It is a vicious cycle and does not discriminate. It can even take down the strongest PR pro who doesn’t bat an eye at the toughest challenges they face.
We’re talking about burnout, which stems from repeated stress. Sound familiar?
The American Psychological Association defines it as physical, emotional, or mental exhaustion that comes with low motivation and performance efforts and a negative view of oneself and other people.
“Burnout is rife in the PR industry,” a Burrelles article explains. “PR pros often work long hours, deal with clients with high expectations and high-pressure situations, are expected to be on call around the clock and face constant rejection and criticism.”
These PR pros share some tips on how to face burnout and overcome it.
When life comes knocking
Carmen Cusido, senior account director for MikeWorldWide Public Relations, told PR Daily that personal struggles, including chronic illness, mental illness and personal loss, which, when combined with a heavy workload, resulted in burnout.
The breakthrough happened when she realized she could not be accessible all the time — especially to former employers who had expectations of her to always be on call.
Cusido said that setting boundaries at work is an important tool. She learned over the years that not everyone will understand leaving work on time, but she had to do it to take care of herself. And eventually, former employers came to respect her for knowing when to draw the line.
“Those boundaries are respected and honored,” Cusido said.
“Break your tasks down into smaller, manageable steps and create a schedule or to-do lists.

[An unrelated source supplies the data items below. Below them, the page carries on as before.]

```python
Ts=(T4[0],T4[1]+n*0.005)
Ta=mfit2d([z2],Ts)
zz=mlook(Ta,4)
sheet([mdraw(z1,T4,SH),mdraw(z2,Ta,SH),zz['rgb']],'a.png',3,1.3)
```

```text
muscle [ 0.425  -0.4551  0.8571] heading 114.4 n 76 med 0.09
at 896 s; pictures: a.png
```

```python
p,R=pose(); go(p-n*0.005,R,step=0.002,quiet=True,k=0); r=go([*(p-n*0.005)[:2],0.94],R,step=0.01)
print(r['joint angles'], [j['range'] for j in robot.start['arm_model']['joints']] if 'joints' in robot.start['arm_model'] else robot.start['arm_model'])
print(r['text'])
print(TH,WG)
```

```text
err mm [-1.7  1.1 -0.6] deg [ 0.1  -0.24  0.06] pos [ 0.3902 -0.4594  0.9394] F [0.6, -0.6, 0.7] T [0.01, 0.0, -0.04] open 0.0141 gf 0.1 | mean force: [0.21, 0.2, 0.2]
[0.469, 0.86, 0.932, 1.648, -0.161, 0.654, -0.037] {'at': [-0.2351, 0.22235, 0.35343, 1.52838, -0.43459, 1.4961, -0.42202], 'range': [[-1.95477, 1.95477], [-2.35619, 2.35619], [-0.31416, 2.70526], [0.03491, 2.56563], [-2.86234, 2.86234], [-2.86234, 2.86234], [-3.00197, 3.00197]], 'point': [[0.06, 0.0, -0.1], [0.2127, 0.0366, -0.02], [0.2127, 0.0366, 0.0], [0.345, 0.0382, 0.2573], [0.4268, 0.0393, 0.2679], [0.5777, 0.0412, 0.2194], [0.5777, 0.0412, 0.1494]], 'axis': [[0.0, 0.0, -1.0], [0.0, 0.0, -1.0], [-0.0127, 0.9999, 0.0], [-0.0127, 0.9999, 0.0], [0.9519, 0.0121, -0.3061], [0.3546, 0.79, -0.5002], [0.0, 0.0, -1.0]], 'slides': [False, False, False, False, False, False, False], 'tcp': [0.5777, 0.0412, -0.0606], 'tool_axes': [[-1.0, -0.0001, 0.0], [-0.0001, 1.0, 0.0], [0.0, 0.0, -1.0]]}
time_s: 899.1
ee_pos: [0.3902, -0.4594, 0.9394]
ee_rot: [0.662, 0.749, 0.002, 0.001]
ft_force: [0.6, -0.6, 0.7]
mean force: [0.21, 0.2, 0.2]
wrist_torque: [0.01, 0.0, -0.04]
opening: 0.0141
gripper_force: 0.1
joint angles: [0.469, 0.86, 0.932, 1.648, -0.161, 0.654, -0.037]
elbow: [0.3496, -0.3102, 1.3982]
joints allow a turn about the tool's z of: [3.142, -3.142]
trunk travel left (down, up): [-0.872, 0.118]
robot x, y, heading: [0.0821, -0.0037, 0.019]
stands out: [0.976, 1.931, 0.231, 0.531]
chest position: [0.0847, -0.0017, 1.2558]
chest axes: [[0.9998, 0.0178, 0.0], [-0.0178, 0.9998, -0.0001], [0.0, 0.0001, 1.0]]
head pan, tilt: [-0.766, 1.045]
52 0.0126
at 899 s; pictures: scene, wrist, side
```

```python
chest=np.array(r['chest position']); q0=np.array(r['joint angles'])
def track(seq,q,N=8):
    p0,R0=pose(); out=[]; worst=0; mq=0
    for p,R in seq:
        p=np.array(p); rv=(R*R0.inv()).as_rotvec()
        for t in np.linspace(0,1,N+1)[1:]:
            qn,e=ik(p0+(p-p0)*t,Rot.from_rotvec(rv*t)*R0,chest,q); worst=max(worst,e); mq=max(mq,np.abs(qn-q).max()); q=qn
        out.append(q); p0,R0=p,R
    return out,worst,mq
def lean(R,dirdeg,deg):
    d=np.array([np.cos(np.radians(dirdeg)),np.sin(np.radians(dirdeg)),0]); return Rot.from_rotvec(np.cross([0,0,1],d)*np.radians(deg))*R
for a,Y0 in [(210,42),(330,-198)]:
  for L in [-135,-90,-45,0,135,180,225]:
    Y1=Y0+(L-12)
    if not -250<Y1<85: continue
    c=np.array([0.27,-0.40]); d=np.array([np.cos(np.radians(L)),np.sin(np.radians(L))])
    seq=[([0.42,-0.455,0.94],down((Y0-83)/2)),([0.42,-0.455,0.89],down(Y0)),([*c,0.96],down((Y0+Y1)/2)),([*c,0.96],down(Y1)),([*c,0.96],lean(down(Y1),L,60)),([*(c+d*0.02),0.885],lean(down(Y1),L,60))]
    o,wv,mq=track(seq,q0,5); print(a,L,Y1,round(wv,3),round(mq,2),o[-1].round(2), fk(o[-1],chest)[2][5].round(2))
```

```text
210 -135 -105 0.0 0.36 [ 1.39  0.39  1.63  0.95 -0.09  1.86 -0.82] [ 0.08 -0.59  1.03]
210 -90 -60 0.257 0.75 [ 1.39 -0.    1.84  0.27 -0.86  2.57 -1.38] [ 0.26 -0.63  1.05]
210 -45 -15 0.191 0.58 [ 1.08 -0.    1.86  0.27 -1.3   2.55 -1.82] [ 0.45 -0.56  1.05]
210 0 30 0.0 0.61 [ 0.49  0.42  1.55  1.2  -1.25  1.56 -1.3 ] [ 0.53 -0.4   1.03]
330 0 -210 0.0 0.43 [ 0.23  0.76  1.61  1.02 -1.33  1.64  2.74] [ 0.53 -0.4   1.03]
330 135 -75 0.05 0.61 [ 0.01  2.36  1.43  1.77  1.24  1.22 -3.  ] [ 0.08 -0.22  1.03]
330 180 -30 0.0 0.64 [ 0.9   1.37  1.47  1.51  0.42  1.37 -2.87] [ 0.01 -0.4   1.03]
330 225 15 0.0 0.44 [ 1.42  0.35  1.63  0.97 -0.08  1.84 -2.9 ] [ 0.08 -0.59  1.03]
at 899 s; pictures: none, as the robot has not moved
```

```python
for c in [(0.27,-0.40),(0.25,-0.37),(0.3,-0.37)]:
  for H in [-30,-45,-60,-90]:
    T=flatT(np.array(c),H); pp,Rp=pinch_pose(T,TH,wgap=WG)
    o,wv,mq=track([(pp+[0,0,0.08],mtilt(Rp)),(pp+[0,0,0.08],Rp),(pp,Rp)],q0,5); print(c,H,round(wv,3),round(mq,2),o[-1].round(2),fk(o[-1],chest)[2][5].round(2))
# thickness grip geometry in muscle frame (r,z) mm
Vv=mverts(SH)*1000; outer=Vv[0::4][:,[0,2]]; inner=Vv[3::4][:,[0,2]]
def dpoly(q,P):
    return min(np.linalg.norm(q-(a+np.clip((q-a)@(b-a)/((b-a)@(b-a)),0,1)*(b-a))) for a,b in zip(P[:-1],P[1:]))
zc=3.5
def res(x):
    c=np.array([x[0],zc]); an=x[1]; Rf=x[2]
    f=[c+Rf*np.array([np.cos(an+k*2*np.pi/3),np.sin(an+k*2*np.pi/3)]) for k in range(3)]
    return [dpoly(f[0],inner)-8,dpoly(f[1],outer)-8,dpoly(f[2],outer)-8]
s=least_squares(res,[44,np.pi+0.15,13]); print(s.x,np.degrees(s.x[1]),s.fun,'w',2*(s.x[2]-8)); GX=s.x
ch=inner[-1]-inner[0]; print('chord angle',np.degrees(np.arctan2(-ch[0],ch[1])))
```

This approach can help you stay organized and reduce stress.”
Rudolph, a longtime PR pro, said that while the public relations industry can be fun, exciting, demanding and fast-paced, these same reasons make professionals more susceptible to burnout.
Time management and delegation are key, too, in preventing burnout.
“Efficiently, manage your time to prevent feeling overwhelmed. Prioritize tasks, break them down into smaller, manageable steps, and create a schedule or to-do lists,” he said. “Don’t be afraid to delegate tasks or ask for assistance when needed. Recognize your limits and distribute the workload among team members. Collaboration and support from colleagues can lighten the burden and prevent burnout.”
At a former job, Cusido also faced dealing with a toxic work environment where some colleagues purposely left her off of meetings, which can contribute to mental health challenges at work.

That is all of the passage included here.